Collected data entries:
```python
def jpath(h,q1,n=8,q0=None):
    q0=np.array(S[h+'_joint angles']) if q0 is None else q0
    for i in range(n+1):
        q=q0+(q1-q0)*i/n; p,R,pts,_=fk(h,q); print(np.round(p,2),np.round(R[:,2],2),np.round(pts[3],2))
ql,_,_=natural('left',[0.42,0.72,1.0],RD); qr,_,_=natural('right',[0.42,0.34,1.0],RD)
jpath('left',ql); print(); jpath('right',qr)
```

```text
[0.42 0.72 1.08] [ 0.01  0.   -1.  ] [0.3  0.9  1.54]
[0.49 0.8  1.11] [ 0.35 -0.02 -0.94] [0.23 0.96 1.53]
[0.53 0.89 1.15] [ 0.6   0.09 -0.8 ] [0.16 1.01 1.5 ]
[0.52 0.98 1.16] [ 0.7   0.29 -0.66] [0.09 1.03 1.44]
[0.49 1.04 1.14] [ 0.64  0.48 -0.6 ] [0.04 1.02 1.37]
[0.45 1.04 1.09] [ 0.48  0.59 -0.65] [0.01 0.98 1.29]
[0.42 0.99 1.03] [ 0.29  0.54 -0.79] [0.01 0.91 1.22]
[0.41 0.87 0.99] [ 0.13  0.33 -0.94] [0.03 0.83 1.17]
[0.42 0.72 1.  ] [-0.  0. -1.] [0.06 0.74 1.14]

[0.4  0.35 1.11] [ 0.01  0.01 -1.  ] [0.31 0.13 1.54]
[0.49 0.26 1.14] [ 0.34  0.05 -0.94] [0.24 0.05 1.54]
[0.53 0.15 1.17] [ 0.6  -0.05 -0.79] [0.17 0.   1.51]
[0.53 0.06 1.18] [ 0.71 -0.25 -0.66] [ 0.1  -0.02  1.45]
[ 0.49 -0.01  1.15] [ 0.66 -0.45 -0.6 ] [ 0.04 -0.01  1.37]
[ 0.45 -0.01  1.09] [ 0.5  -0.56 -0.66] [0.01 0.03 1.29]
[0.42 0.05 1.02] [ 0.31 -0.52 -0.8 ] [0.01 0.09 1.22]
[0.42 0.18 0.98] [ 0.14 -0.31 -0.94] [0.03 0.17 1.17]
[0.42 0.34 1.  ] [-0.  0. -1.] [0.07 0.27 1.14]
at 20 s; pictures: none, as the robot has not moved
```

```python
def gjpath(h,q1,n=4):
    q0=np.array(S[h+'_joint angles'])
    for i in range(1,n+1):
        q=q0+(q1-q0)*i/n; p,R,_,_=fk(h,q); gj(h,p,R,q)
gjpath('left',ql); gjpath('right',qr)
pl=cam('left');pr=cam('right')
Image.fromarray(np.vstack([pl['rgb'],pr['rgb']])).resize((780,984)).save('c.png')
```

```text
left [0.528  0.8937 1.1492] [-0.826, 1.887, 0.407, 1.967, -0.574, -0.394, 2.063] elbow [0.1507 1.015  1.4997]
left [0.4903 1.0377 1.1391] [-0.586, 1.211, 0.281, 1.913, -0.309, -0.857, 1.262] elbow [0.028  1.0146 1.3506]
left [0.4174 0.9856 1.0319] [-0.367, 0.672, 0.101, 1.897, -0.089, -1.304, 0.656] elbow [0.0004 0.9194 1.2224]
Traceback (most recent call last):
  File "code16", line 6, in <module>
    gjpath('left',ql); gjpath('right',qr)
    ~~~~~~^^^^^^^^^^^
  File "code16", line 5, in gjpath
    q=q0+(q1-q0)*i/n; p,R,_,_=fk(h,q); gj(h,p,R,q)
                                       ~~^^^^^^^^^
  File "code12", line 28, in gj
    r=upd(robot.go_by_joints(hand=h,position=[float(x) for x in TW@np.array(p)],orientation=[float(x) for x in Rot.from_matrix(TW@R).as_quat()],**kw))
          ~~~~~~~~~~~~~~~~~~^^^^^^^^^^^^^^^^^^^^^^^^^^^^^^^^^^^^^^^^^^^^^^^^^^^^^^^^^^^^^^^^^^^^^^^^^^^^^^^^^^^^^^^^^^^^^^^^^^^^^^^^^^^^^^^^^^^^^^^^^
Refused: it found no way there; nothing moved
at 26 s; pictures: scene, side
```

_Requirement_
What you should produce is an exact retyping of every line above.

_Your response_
```python
def jpath(h,q1,n=8,q0=None):
    q0=np.array(S[h+'_joint angles']) if q0 is None else q0
    for i in range(n+1):
        q=q0+(q1-q0)*i/n; p,R,pts,_=fk(h,q); print(np.round(p,2),np.round(R[:,2],2),np.round(pts[3],2))
ql,_,_=natural('left',[0.42,0.72,1.0],RD); qr,_,_=natural('right',[0.42,0.34,1.0],RD)
jpath('left',ql); print(); jpath('right',qr)
```

```text
[0.42 0.72 1.08] [ 0.01  0.   -1.  ] [0.3  0.9  1.54]
[0.49 0.8  1.11] [ 0.35 -0.02 -0.94] [0.23 0.96 1.53]
[0.53 0.89 1.15] [ 0.6   0.09 -0.8 ] [0.16 1.01 1.5 ]
[0.52 0.98 1.16] [ 0.7   0.29 -0.66] [0.09 1.03 1.44]
[0.49 1.04 1.14] [ 0.64  0.48 -0.6 ] [0.04 1.02 1.37]
[0.45 1.04 1.09] [ 0.48  0.59 -0.65] [0.01 0.98 1.29]
[0.42 0.99 1.03] [ 0.29  0.54 -0.79] [0.01 0.91 1.22]
[0.41 0.87 0.99] [ 0.13  0.33 -0.94] [0.03 0.83 1.17]
[0.42 0.72 1.  ] [-0.  0. -1.] [0.06 0.74 1.14]

[0.4  0.35 1.11] [ 0.01  0.01 -1.  ] [0.31 0.13 1.54]
[0.49 0.26 1.14] [ 0.34  0.05 -0.94] [0.24 0.05 1.54]
[0.53 0.15 1.17] [ 0.6  -0.05 -0.79] [0.17 0.   1.51]
[0.53 0.06 1.18] [ 0.71 -0.25 -0.66] [ 0.1  -0.02  1.45]
[ 0.49 -0.01  1.15] [ 0.66 -0.45 -0.6 ] [ 0.04 -0.01  1.37]
[ 0.45 -0.01  1.09] [ 0.5  -0.56 -0.66] [0.01 0.03 1.29]
[0.42 0.05 1.02] [ 0.31 -0.52 -0.8 ] [0.01 0.09 1.22]
[0.42 0.18 0.98] [ 0.14 -0.31 -0.94] [0.03 0.17 1.17]
[0.42 0.34 1.  ] [-0.  0. -1.] [0.07 0.27 1.14]
at 20 s; pictures: none, as the robot has not moved
```

```python
def gjpath(h,q1,n=4):
    q0=np.array(S[h+'_joint angles'])
    for i in range(1,n+1):
        q=q0+(q1-q0)*i/n; p,R,_,_=fk(h,q); gj(h,p,R,q)
gjpath('left',ql); gjpath('right',qr)
pl=cam('left');pr=cam('right')
Image.fromarray(np.vstack([pl['rgb'],pr['rgb']])).resize((780,984)).save('c.png')
```

```text
left [0.528  0.8937 1.1492] [-0.826, 1.887, 0.407, 1.967, -0.574, -0.394, 2.063] elbow [0.1507 1.015  1.4997]
left [0.4903 1.0377 1.1391] [-0.586, 1.211, 0.281, 1.913, -0.309, -0.857, 1.262] elbow [0.028  1.0146 1.3506]
left [0.4174 0.9856 1.0319] [-0.367, 0.672, 0.101, 1.897, -0.089, -1.304, 0.656] elbow [0.0004 0.9194 1.2224]
Traceback (most recent call last):
  File "code16", line 6, in <module>
    gjpath('left',ql); gjpath('right',qr)
    ~~~~~~^^^^^^^^^^^
  File "code16", line 5, in gjpath
    q=q0+(q1-q0)*i/n; p,R,_,_=fk(h,q); gj(h,p,R,q)
                                       ~~^^^^^^^^^
  File "code12", line 28, in gj
    r=upd(robot.go_by_joints(hand=h,position=[float(x) for x in TW@np.array(p)],orientation=[float(x) for x in Rot.from_matrix(TW@R).as_quat()],**kw))
          ~~~~~~~~~~~~~~~~~~^^^^^^^^^^^^^^^^^^^^^^^^^^^^^^^^^^^^^^^^^^^^^^^^^^^^^^^^^^^^^^^^^^^^^^^^^^^^^^^^^^^^^^^^^^^^^^^^^^^^^^^^^^^^^^^^^^^^^^^^^
Refused: it found no way there; nothing moved
at 26 s; pictures: scene, side
```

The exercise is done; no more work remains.